Identical in every way to a UK SIPP, the international version caters perfectly to the needs of expats, particularly those moving between different countries. Like all UK pensions, their investment growth is always free of income tax and capital gains tax. Some of the other many benefits include, without limitation:
- Flexible drawdown
- Funds all in one expat-friendly pot
- Reduce currency risk by denominating a solid global currency
- Access the broadest possible range of investment funds
- No overseas transfer charge, however many countries you move between
- Transferring to an international SIPP is often quicker, cheaper and more straightforward than to a qualifying recognised overseas pension scheme
International SIPPs are particularly useful for those whose circumstances change, as unlike a QROPS, there is no requirement to reside in the same financial jurisdiction for any time. If you plan to retire in stages or want to remain internationally mobile after retirement, consider looking into an international SIPP rather than an overseas pension scheme.

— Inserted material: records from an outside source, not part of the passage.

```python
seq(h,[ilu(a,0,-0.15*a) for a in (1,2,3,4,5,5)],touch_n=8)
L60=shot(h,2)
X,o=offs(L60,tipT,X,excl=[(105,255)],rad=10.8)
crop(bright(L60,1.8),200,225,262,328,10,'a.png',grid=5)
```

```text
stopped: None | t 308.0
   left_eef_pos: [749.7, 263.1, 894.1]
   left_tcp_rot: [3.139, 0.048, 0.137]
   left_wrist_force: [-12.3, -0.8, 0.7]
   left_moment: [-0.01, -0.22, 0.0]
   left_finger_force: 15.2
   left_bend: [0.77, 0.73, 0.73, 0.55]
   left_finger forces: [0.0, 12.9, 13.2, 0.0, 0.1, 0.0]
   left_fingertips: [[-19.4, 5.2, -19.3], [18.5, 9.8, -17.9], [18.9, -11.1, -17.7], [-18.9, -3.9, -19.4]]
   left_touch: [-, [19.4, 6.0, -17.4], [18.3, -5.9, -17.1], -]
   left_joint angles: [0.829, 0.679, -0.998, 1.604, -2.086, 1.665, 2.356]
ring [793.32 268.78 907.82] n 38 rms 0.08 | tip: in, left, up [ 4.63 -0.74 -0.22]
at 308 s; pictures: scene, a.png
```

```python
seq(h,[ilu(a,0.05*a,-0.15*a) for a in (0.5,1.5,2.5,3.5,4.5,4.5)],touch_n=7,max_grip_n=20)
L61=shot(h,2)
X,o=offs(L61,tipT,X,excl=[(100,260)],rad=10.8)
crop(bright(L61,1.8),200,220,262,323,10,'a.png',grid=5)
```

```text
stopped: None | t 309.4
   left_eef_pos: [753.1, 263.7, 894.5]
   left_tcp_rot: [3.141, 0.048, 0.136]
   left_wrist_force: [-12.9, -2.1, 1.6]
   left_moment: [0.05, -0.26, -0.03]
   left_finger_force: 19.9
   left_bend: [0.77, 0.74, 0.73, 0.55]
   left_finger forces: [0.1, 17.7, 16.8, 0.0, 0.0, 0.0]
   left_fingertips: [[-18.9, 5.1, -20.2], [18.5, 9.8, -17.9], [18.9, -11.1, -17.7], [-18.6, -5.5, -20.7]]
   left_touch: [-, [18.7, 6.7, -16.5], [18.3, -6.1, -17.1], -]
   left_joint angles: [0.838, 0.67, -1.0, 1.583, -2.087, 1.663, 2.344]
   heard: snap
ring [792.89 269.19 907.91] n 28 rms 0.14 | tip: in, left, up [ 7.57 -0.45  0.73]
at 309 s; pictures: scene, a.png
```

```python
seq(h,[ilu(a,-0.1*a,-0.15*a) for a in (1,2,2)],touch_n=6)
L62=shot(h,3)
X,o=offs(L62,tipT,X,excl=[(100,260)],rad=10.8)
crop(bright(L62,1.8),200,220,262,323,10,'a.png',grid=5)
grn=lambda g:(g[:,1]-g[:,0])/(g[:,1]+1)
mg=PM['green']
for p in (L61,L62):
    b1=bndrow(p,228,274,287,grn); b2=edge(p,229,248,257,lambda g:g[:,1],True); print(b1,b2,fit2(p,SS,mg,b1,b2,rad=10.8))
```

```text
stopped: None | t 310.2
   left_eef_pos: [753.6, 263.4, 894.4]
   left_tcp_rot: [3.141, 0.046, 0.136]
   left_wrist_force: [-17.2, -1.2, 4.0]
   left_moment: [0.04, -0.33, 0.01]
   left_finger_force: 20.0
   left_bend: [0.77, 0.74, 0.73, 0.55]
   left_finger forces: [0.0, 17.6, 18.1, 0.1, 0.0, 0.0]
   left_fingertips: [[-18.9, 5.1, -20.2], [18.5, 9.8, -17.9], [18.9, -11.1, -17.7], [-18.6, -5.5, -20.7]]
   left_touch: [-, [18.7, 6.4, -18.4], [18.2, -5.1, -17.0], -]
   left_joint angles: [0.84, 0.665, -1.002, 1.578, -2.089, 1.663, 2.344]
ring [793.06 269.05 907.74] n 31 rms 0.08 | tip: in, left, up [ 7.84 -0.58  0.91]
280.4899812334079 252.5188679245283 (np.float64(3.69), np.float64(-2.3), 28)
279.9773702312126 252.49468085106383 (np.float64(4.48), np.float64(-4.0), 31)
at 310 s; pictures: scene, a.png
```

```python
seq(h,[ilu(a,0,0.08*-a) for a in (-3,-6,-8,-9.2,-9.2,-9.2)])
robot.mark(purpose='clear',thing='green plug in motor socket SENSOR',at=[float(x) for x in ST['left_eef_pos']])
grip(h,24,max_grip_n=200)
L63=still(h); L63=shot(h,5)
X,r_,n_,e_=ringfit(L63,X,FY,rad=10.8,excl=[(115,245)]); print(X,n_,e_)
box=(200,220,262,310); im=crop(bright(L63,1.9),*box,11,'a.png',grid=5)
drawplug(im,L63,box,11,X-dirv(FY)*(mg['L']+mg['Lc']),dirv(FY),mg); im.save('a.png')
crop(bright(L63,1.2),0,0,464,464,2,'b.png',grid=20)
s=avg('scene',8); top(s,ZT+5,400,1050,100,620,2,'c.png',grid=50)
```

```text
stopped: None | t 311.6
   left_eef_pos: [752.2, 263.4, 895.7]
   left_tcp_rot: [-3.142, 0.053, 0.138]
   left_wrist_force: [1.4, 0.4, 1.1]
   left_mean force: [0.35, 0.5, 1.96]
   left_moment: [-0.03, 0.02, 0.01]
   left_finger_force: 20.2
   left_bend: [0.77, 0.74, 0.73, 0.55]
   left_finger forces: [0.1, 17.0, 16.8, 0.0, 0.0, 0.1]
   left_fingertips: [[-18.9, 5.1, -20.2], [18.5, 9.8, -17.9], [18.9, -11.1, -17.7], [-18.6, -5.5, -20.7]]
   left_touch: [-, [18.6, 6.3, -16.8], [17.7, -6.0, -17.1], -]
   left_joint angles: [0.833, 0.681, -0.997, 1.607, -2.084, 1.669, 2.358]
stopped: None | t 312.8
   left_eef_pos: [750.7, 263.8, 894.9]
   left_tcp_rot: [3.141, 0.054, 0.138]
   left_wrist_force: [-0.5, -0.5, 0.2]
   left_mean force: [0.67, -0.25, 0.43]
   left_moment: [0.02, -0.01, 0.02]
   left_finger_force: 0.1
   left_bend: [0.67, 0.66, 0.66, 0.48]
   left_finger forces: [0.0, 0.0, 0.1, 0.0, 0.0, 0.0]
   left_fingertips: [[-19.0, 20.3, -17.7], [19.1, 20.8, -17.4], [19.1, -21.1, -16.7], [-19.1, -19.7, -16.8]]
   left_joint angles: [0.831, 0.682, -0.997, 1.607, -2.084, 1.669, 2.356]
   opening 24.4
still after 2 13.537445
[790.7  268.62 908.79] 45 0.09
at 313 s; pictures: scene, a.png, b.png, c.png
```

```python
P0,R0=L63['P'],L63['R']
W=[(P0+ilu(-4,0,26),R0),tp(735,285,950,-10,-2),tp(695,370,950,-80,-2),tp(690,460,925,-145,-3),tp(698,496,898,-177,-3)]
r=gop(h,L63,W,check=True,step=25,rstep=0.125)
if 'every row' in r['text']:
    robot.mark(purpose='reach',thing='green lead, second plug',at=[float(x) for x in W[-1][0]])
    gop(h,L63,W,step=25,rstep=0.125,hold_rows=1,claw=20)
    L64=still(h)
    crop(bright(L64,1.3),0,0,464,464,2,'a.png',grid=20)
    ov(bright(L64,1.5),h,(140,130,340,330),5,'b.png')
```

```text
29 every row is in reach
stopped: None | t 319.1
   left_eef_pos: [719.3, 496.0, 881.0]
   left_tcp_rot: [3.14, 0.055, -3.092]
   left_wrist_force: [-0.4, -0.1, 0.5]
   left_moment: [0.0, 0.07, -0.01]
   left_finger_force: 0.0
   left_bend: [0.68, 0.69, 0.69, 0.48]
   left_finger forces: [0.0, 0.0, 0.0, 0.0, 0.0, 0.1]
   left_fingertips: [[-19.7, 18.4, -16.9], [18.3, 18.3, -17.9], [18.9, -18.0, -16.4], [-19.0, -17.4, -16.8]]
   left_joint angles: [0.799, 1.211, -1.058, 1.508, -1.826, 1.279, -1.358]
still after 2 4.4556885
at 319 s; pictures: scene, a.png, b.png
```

Will I lose my UK pension if I move abroad?
Generally, there is no obligation to transfer your pension fund to an overseas scheme when you move abroad. Your provider should agree to make pension income payments directly to the bank account of your choice.
Direct Payment Method
You will have to pay currency conversion costs each time you withdraw from your pension overseas, and, in some circumstances, you may also have to pay tax on those benefits.
Please contact me to discuss accessing your UK pension income from South Africa. You should not feel compelled to transfer your pension fund to an overseas scheme. I can help you access your money overseas without unnecessarily paying tax or undergoing a costly transfer process.
How do I transfer my UK pension to South Africa FAQs
Can you transfer your UK State Pension to another country?
Check your entitlement to the UK state pension on the government’s forecasting website. Here you can also find your state retirement age and, if applicable, how to increase your qualifying National Insurance contributions for more benefits.
Is a UK pension taxable in South Africa?
Contact me if you want my help understanding the tax implications and making cost-efficient suggestions.
A pension is a long-term investment. The fund value may fluctuate and can go down, which would have an impact on the level of pension benefits available. Your pension income could also be affected by the interest rates at the time you take your benefits.
Overseas pension transfers can be complex. Make sure you take financial advice before you transfer your funds.